Facebook is in the news for more than launching its first initial public offering these days, as one news article reports. We thought Michigan residents might be interesting in learning how Facebook founder Mark Zuckerberg and several company insiders are using a legal tactic called a “grantor-retained annuity trust” to avoid paying hundreds of millions of dollars in estate and gift taxes on their Facebook shares.

There can be a number of financial benefits to a proper estate plan that includes trusts and trust administration, as this story demonstrates.

An estate and gift tax expert says it is no surprise these company insiders are using annuity trusts as it is an excellent strategy that allows estate owners to shift their wealth to others with little to no tax payments and minimal economic or legal risk. When you consider the enormous amount of money involved that is a lot of savings of wealth.

According to the company’s prospectus, there are eight different annuity trusts set up by these insiders over the last four years. These trusts total roughly 22 million shares. Now if you have been following the news of late, Facebook went public at $38.00 a share with some reports saying the individual share price increased to $42.00 during trading last week. That means the shares in these trusts could be valued at close to a billion dollars.

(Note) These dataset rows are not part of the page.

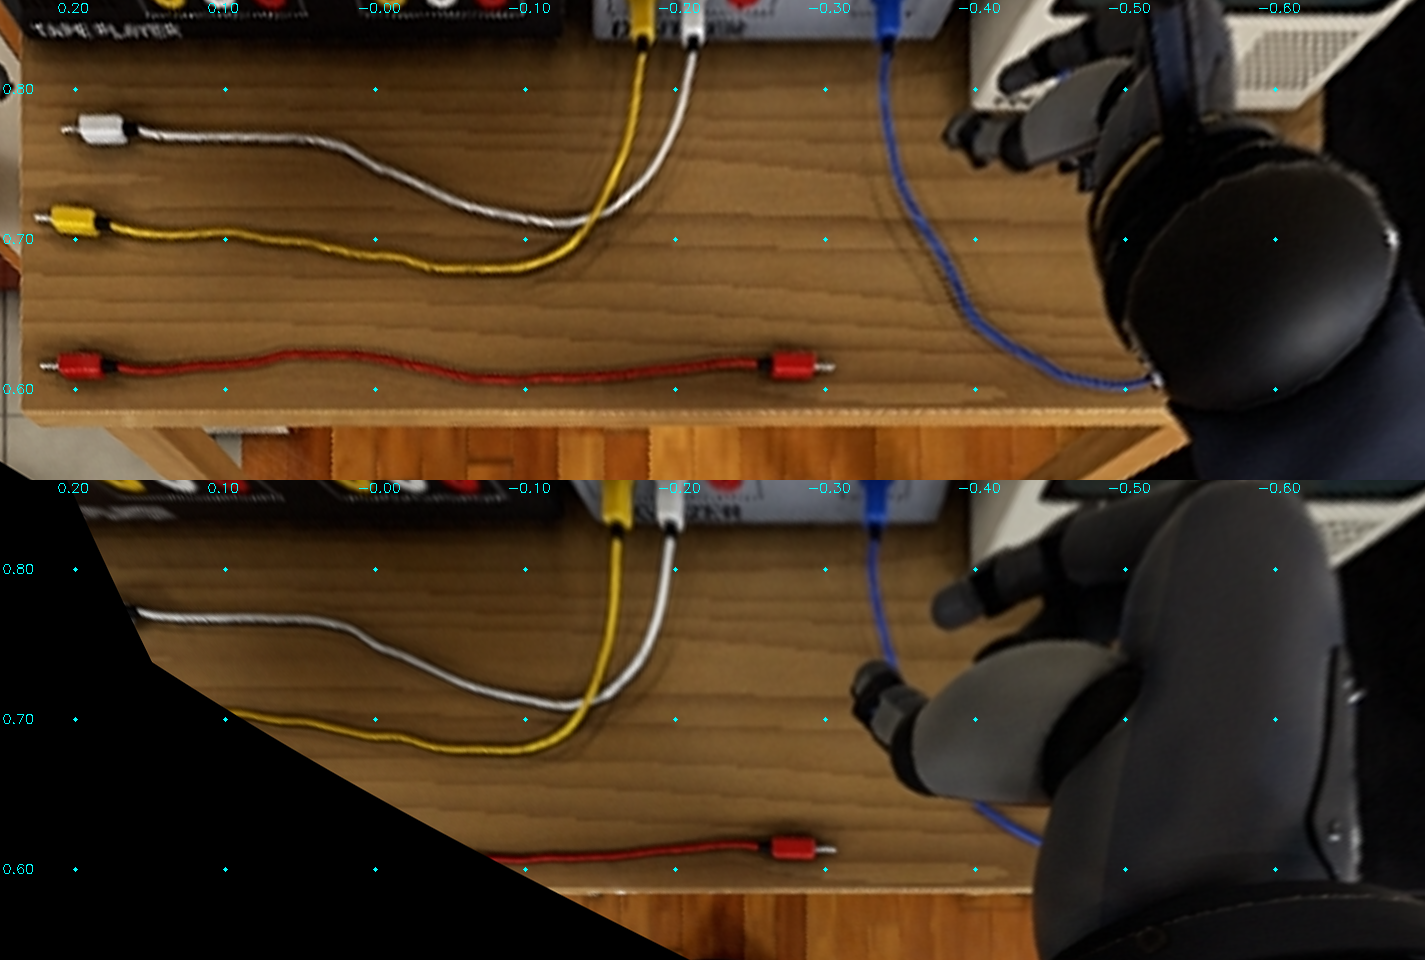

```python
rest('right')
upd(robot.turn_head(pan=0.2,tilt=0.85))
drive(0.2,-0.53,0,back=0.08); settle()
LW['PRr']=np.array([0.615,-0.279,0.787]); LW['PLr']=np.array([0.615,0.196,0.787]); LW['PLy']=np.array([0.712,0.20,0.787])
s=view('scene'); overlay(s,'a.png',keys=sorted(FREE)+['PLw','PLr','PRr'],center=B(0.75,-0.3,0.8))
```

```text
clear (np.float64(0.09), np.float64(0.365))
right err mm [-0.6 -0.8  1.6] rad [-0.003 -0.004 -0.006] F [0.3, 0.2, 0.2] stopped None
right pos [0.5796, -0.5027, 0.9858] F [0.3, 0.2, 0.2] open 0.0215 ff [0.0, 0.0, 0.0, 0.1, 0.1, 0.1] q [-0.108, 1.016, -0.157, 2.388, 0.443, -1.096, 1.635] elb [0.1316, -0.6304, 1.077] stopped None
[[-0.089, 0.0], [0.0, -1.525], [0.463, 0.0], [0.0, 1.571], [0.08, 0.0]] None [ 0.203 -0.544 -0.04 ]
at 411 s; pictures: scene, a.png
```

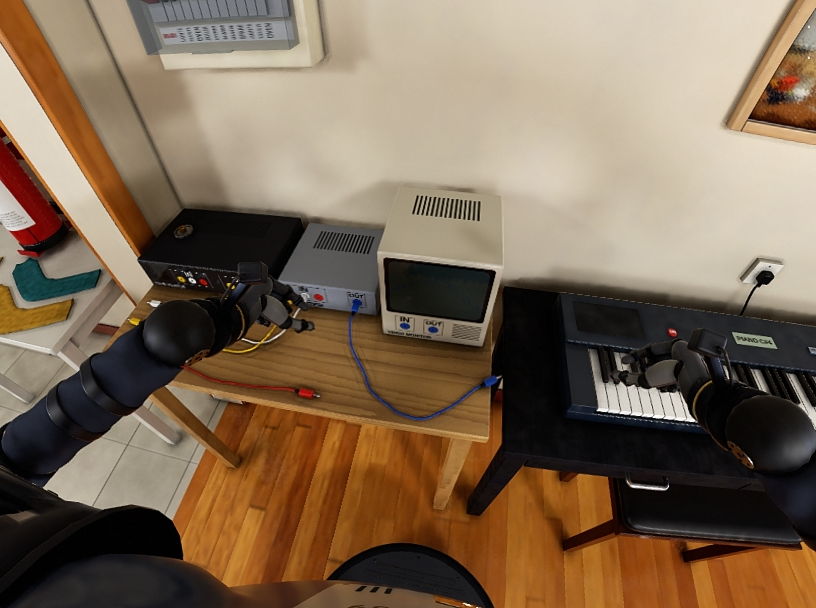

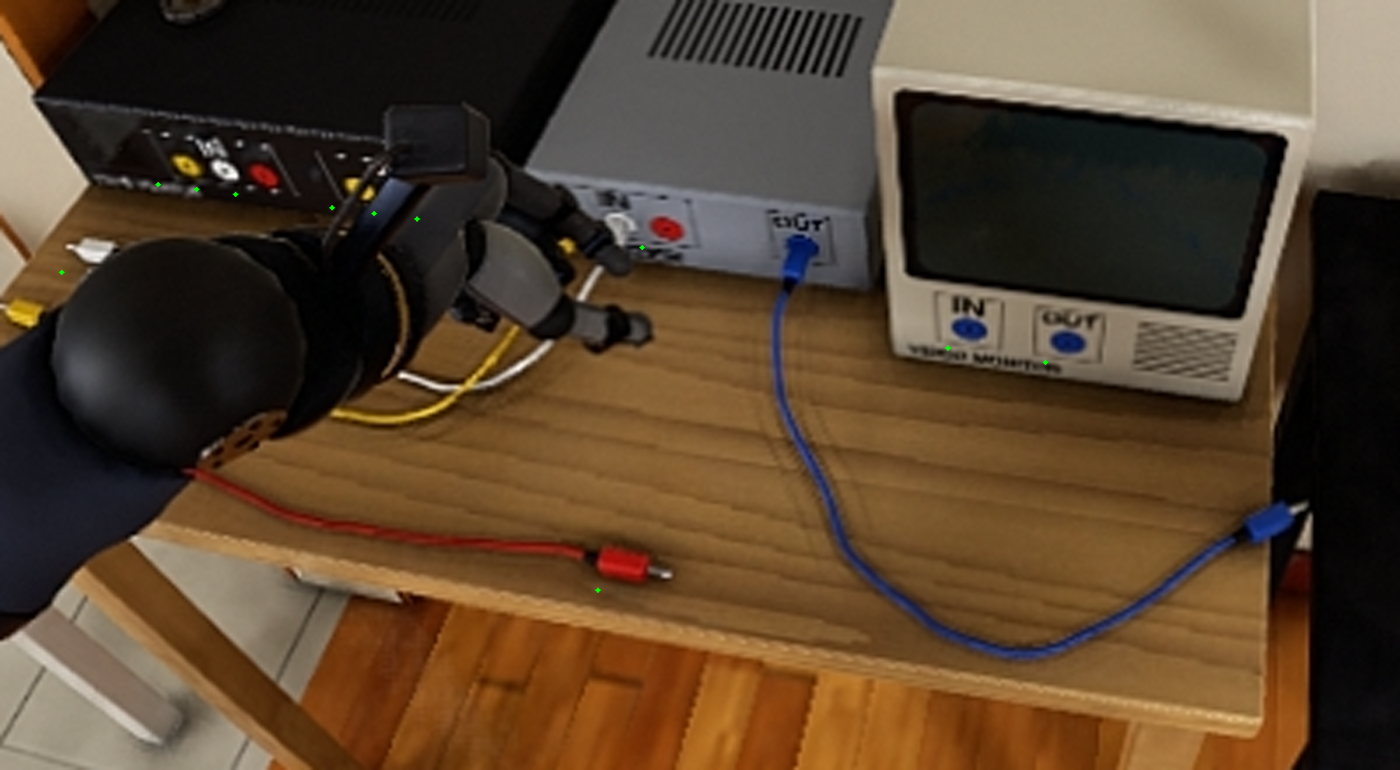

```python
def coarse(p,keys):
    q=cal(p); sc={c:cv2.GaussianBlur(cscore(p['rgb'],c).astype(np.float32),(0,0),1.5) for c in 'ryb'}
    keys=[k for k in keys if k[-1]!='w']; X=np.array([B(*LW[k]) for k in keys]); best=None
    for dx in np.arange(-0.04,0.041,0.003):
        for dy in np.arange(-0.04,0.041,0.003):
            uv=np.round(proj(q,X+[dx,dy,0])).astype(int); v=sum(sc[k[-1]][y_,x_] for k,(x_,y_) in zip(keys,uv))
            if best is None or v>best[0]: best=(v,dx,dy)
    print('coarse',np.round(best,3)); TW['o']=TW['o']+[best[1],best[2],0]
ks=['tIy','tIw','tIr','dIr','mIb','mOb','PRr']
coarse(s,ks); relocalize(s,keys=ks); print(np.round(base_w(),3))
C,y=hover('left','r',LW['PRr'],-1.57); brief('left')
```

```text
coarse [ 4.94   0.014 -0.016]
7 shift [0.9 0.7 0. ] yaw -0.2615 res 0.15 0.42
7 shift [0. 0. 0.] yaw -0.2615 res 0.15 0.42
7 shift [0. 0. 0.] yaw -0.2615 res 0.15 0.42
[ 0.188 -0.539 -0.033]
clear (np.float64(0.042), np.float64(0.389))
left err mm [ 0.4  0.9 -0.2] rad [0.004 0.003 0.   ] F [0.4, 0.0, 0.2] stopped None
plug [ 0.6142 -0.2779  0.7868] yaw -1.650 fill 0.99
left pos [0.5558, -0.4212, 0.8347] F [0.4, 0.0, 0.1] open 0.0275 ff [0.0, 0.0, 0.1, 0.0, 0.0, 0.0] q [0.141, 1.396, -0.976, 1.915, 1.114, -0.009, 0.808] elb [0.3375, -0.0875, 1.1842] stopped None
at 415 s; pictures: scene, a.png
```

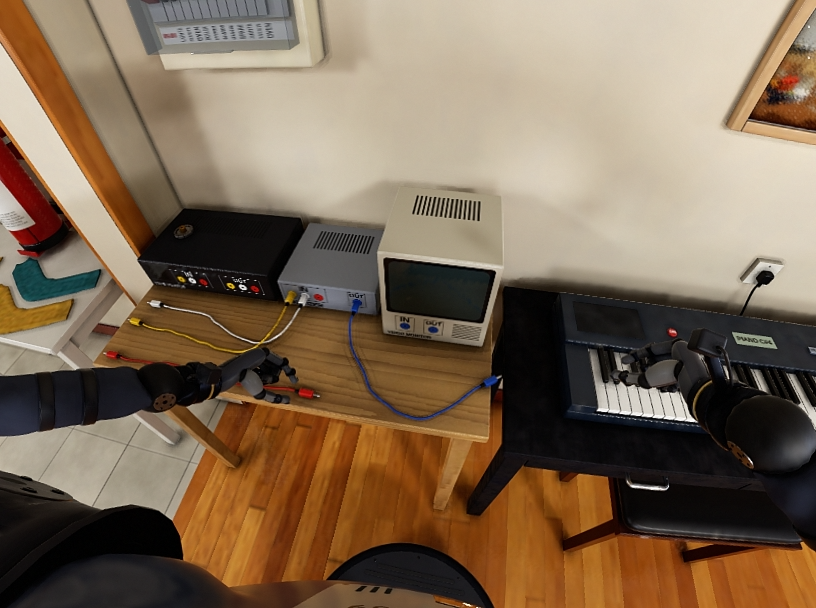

Basically, the benefits of these types of trusts allow the transfer of asset appreciation from one taxpayer to another, or others, without having to pay taxes on that gift. In this particular case, the benefits of theses trusts are enormous. If these insiders decided to hang on to their shares until they died or gave them away after the IPO then they could owe more than $200 million in gift and estate taxes. And this amount was calculated on a $31.50 value per share, not the $38.00 per share offering price.

Clearly there are many benefits to proper estate planning and preserving as much of your wealth and assets as possible for your loved ones. An estate planning attorney experienced in trust administration is a good place to begin, even if you are looking at a much smaller estate than this story describes. In fact, the smaller the estate, the more important it can be to persevere as much of it as possible for future generations.